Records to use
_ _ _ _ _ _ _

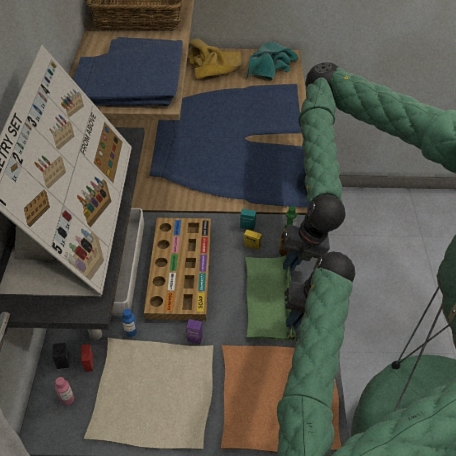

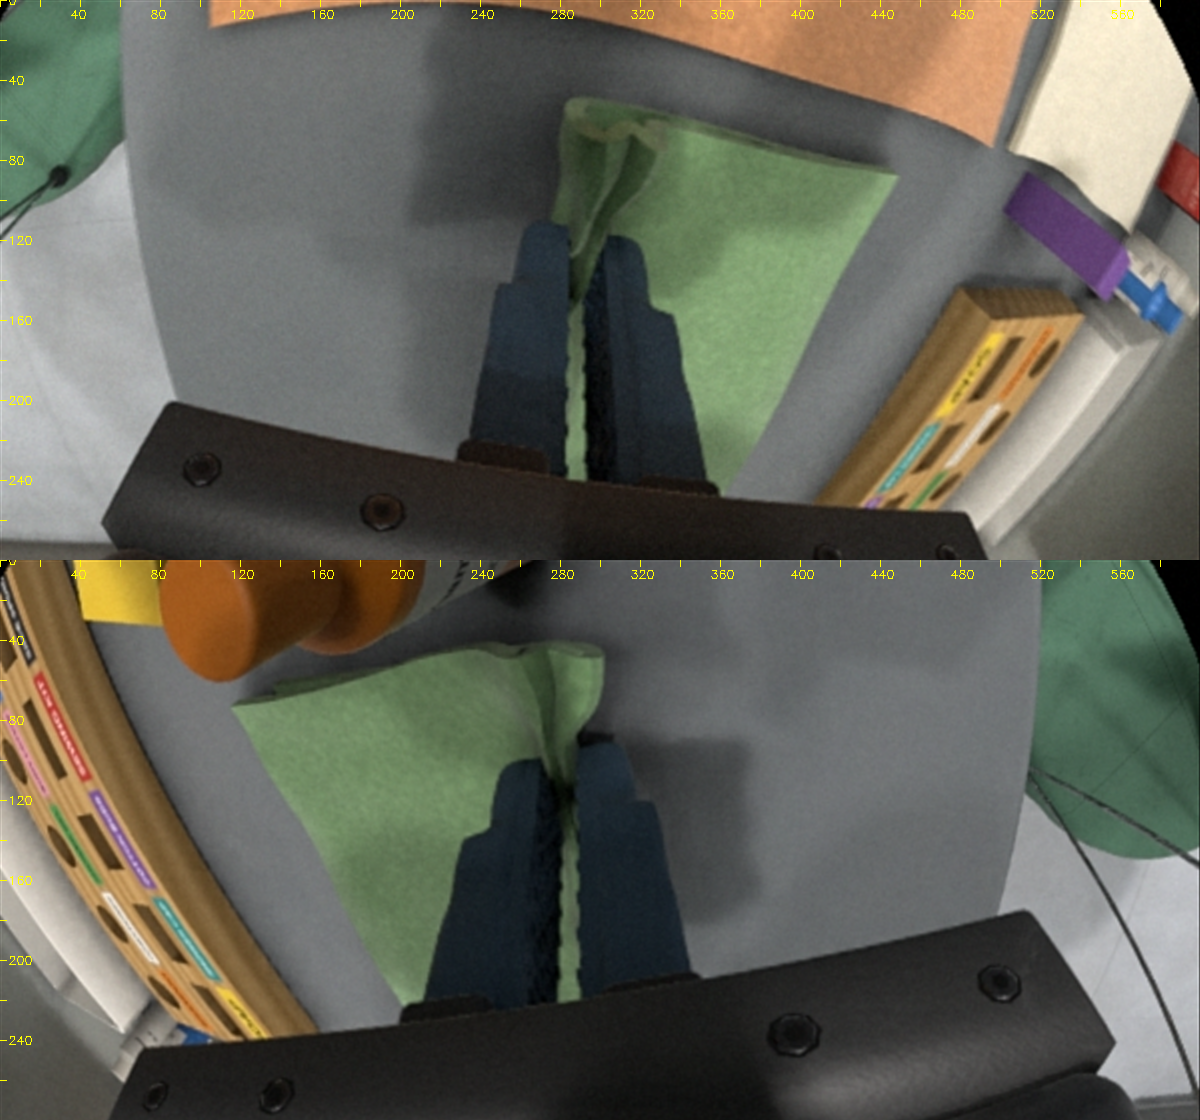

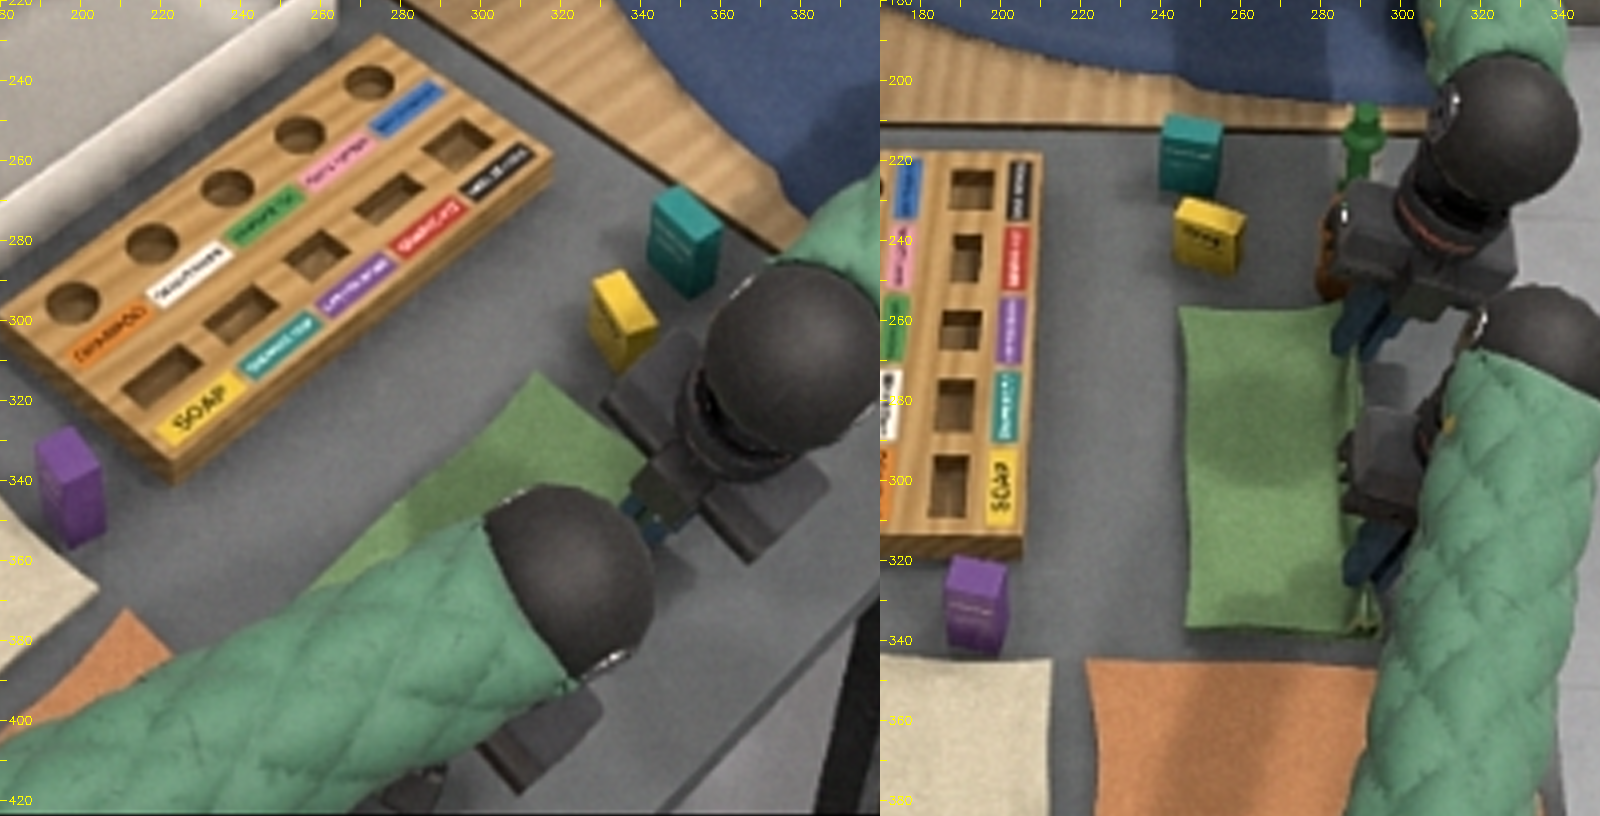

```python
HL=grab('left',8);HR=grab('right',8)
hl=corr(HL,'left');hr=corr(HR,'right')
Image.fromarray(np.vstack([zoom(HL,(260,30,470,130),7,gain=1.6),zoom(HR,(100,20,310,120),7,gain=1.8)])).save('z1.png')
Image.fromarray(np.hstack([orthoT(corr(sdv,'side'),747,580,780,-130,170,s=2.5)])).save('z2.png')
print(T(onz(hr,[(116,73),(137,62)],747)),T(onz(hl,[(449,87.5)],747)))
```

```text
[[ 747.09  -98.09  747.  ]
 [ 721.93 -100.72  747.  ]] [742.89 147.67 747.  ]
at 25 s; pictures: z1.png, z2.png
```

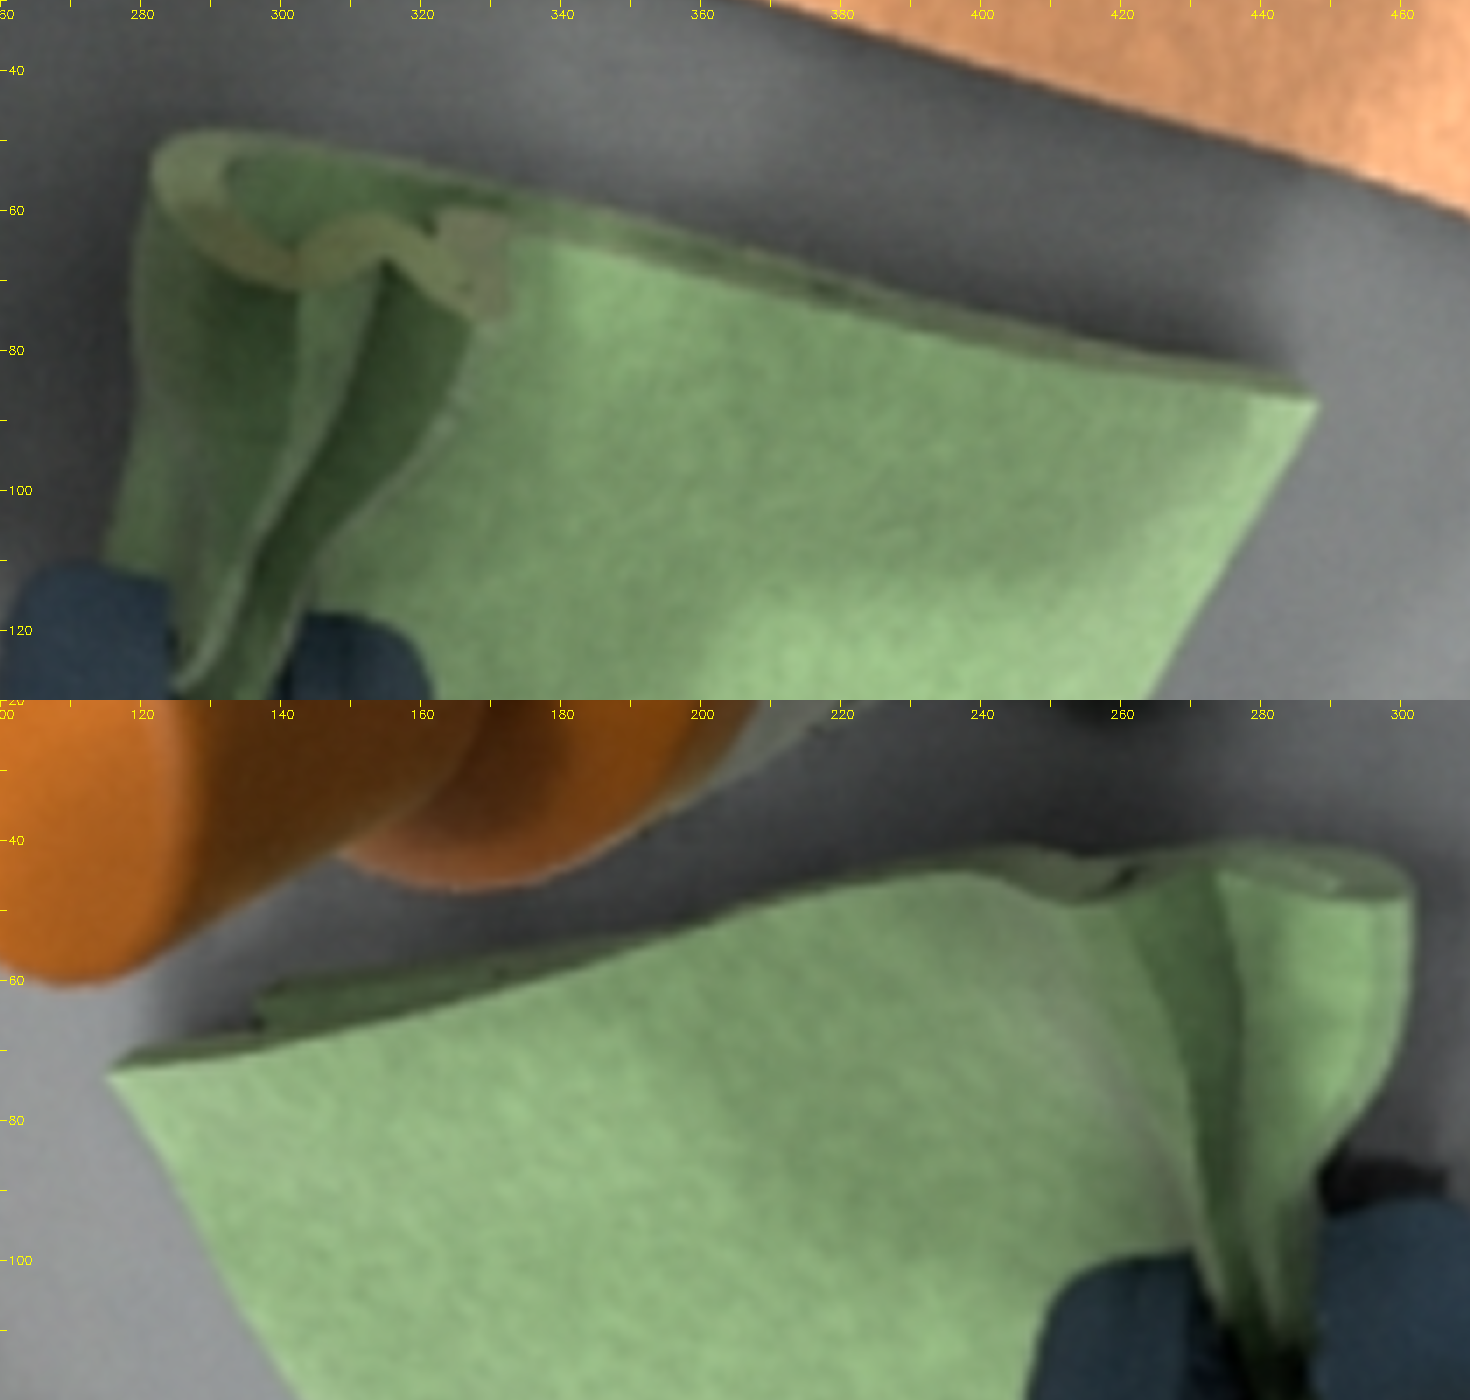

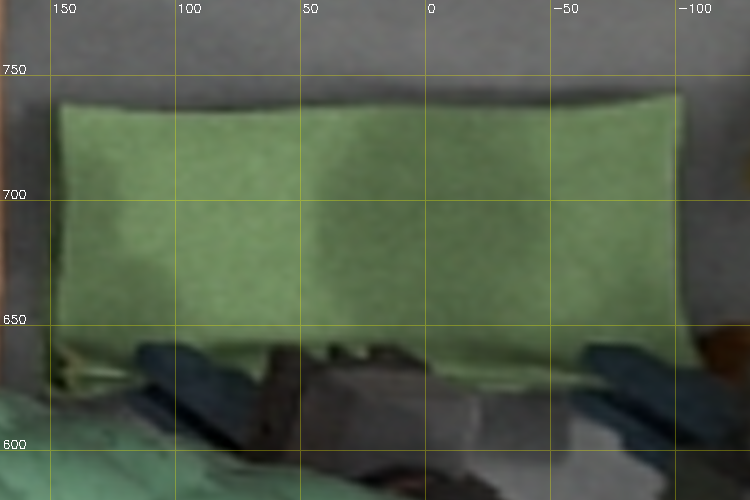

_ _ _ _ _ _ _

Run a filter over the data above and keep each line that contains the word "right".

HL=grab('left',8);HR=grab('right',8)
hl=corr(HL,'left');hr=corr(HR,'right')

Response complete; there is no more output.